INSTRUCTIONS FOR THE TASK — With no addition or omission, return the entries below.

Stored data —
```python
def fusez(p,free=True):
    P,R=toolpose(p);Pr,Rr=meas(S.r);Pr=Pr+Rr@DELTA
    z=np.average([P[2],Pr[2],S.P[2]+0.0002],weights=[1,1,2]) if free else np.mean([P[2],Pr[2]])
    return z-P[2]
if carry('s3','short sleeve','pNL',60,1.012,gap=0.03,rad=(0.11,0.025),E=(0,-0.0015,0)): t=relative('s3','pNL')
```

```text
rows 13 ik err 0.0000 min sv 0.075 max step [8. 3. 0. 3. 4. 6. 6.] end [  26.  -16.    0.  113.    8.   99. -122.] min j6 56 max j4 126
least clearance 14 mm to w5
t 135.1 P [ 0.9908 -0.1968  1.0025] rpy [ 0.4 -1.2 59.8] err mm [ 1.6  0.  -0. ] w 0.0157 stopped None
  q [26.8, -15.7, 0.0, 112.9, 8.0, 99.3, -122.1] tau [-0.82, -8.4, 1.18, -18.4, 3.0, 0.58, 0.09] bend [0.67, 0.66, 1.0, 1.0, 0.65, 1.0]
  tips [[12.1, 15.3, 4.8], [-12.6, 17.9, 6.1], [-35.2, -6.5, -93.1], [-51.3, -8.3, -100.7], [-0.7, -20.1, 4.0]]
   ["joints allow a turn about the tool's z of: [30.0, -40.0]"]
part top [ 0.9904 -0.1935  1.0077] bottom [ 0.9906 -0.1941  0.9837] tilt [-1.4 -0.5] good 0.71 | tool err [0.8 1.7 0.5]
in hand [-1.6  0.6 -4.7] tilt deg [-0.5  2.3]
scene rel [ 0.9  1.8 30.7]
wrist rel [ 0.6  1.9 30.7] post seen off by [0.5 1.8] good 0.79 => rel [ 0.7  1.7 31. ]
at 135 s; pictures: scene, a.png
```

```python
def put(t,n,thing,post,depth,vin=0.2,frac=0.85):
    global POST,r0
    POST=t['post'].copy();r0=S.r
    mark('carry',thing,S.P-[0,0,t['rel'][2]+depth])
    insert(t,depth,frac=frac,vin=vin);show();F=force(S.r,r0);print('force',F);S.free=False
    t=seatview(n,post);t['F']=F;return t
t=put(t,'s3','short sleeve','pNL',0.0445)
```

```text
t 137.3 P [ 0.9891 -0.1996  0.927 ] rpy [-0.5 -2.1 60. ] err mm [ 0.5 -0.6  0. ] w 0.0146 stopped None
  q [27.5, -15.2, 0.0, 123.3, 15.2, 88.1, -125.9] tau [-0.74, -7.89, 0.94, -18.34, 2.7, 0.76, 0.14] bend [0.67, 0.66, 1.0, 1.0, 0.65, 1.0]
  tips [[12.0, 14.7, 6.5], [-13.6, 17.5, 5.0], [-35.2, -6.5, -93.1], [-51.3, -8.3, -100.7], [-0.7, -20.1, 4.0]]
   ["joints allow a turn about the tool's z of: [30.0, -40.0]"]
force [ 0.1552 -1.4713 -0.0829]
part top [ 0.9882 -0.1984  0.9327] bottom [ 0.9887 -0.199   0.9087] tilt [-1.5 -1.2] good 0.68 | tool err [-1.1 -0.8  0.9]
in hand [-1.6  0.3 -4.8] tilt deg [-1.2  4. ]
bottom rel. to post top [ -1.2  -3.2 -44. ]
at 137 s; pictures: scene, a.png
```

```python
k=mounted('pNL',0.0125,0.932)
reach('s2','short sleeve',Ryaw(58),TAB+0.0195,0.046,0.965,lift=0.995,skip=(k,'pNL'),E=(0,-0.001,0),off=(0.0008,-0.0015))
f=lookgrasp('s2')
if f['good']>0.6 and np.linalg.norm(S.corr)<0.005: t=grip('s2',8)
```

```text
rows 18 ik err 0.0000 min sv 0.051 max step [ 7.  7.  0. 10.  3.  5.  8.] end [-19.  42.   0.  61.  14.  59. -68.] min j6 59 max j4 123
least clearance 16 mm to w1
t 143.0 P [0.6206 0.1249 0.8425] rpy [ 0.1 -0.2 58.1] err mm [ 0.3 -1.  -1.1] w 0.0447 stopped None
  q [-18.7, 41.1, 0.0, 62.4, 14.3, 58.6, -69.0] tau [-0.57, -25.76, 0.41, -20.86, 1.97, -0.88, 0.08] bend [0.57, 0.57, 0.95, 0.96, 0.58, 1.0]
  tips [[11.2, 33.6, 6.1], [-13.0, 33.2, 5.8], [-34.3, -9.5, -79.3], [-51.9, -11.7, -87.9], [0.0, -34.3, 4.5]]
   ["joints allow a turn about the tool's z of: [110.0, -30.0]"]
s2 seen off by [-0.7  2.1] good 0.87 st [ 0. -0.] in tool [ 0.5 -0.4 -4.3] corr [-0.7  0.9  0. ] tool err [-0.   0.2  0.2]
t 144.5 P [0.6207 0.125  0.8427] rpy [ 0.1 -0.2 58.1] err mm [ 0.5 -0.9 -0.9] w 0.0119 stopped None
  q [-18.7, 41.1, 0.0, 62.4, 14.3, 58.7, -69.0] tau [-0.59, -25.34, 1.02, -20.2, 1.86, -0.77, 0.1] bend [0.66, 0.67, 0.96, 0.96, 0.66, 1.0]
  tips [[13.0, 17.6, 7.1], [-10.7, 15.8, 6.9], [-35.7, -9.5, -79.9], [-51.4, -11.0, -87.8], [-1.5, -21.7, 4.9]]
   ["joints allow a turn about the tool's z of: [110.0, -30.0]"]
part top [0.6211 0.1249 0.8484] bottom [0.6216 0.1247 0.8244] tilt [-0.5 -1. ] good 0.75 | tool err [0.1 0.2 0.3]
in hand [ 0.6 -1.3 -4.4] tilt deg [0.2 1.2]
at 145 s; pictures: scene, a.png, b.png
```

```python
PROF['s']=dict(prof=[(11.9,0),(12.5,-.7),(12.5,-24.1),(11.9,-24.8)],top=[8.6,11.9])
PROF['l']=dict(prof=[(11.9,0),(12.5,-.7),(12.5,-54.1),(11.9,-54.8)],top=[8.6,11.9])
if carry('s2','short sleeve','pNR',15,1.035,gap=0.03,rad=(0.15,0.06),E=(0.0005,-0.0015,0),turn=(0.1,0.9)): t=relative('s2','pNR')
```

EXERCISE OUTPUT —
```python
def fusez(p,free=True):
    P,R=toolpose(p);Pr,Rr=meas(S.r);Pr=Pr+Rr@DELTA
    z=np.average([P[2],Pr[2],S.P[2]+0.0002],weights=[1,1,2]) if free else np.mean([P[2],Pr[2]])
    return z-P[2]
if carry('s3','short sleeve','pNL',60,1.012,gap=0.03,rad=(0.11,0.025),E=(0,-0.0015,0)): t=relative('s3','pNL')
```

```text
rows 13 ik err 0.0000 min sv 0.075 max step [8. 3. 0. 3. 4. 6. 6.] end [  26.  -16.    0.  113.    8.   99. -122.] min j6 56 max j4 126
least clearance 14 mm to w5
t 135.1 P [ 0.9908 -0.1968  1.0025] rpy [ 0.4 -1.2 59.8] err mm [ 1.6  0.  -0. ] w 0.0157 stopped None
  q [26.8, -15.7, 0.0, 112.9, 8.0, 99.3, -122.1] tau [-0.82, -8.4, 1.18, -18.4, 3.0, 0.58, 0.09] bend [0.67, 0.66, 1.0, 1.0, 0.65, 1.0]
  tips [[12.1, 15.3, 4.8], [-12.6, 17.9, 6.1], [-35.2, -6.5, -93.1], [-51.3, -8.3, -100.7], [-0.7, -20.1, 4.0]]
   ["joints allow a turn about the tool's z of: [30.0, -40.0]"]
part top [ 0.9904 -0.1935  1.0077] bottom [ 0.9906 -0.1941  0.9837] tilt [-1.4 -0.5] good 0.71 | tool err [0.8 1.7 0.5]
in hand [-1.6  0.6 -4.7] tilt deg [-0.5  2.3]
scene rel [ 0.9  1.8 30.7]
wrist rel [ 0.6  1.9 30.7] post seen off by [0.5 1.8] good 0.79 => rel [ 0.7  1.7 31. ]
at 135 s; pictures: scene, a.png
```

```python
def put(t,n,thing,post,depth,vin=0.2,frac=0.85):
    global POST,r0
    POST=t['post'].copy();r0=S.r
    mark('carry',thing,S.P-[0,0,t['rel'][2]+depth])
    insert(t,depth,frac=frac,vin=vin);show();F=force(S.r,r0);print('force',F);S.free=False
    t=seatview(n,post);t['F']=F;return t
t=put(t,'s3','short sleeve','pNL',0.0445)
```

```text
t 137.3 P [ 0.9891 -0.1996  0.927 ] rpy [-0.5 -2.1 60. ] err mm [ 0.5 -0.6  0. ] w 0.0146 stopped None
  q [27.5, -15.2, 0.0, 123.3, 15.2, 88.1, -125.9] tau [-0.74, -7.89, 0.94, -18.34, 2.7, 0.76, 0.14] bend [0.67, 0.66, 1.0, 1.0, 0.65, 1.0]
  tips [[12.0, 14.7, 6.5], [-13.6, 17.5, 5.0], [-35.2, -6.5, -93.1], [-51.3, -8.3, -100.7], [-0.7, -20.1, 4.0]]
   ["joints allow a turn about the tool's z of: [30.0, -40.0]"]
force [ 0.1552 -1.4713 -0.0829]
part top [ 0.9882 -0.1984  0.9327] bottom [ 0.9887 -0.199   0.9087] tilt [-1.5 -1.2] good 0.68 | tool err [-1.1 -0.8  0.9]
in hand [-1.6  0.3 -4.8] tilt deg [-1.2  4. ]
bottom rel. to post top [ -1.2  -3.2 -44. ]
at 137 s; pictures: scene, a.png
```

```python
k=mounted('pNL',0.0125,0.932)
reach('s2','short sleeve',Ryaw(58),TAB+0.0195,0.046,0.965,lift=0.995,skip=(k,'pNL'),E=(0,-0.001,0),off=(0.0008,-0.0015))
f=lookgrasp('s2')
if f['good']>0.6 and np.linalg.norm(S.corr)<0.005: t=grip('s2',8)
```

```text
rows 18 ik err 0.0000 min sv 0.051 max step [ 7.  7.  0. 10.  3.  5.  8.] end [-19.  42.   0.  61.  14.  59. -68.] min j6 59 max j4 123
least clearance 16 mm to w1
t 143.0 P [0.6206 0.1249 0.8425] rpy [ 0.1 -0.2 58.1] err mm [ 0.3 -1.  -1.1] w 0.0447 stopped None
  q [-18.7, 41.1, 0.0, 62.4, 14.3, 58.6, -69.0] tau [-0.57, -25.76, 0.41, -20.86, 1.97, -0.88, 0.08] bend [0.57, 0.57, 0.95, 0.96, 0.58, 1.0]
  tips [[11.2, 33.6, 6.1], [-13.0, 33.2, 5.8], [-34.3, -9.5, -79.3], [-51.9, -11.7, -87.9], [0.0, -34.3, 4.5]]
   ["joints allow a turn about the tool's z of: [110.0, -30.0]"]
s2 seen off by [-0.7  2.1] good 0.87 st [ 0. -0.] in tool [ 0.5 -0.4 -4.3] corr [-0.7  0.9  0. ] tool err [-0.   0.2  0.2]
t 144.5 P [0.6207 0.125  0.8427] rpy [ 0.1 -0.2 58.1] err mm [ 0.5 -0.9 -0.9] w 0.0119 stopped None
  q [-18.7, 41.1, 0.0, 62.4, 14.3, 58.7, -69.0] tau [-0.59, -25.34, 1.02, -20.2, 1.86, -0.77, 0.1] bend [0.66, 0.67, 0.96, 0.96, 0.66, 1.0]
  tips [[13.0, 17.6, 7.1], [-10.7, 15.8, 6.9], [-35.7, -9.5, -79.9], [-51.4, -11.0, -87.8], [-1.5, -21.7, 4.9]]
   ["joints allow a turn about the tool's z of: [110.0, -30.0]"]
part top [0.6211 0.1249 0.8484] bottom [0.6216 0.1247 0.8244] tilt [-0.5 -1. ] good 0.75 | tool err [0.1 0.2 0.3]
in hand [ 0.6 -1.3 -4.4] tilt deg [0.2 1.2]
at 145 s; pictures: scene, a.png, b.png
```

```python
PROF['s']=dict(prof=[(11.9,0),(12.5,-.7),(12.5,-24.1),(11.9,-24.8)],top=[8.6,11.9])
PROF['l']=dict(prof=[(11.9,0),(12.5,-.7),(12.5,-54.1),(11.9,-54.8)],top=[8.6,11.9])
if carry('s2','short sleeve','pNR',15,1.035,gap=0.03,rad=(0.15,0.06),E=(0.0005,-0.0015,0),turn=(0.1,0.9)): t=relative('s2','pNR')
```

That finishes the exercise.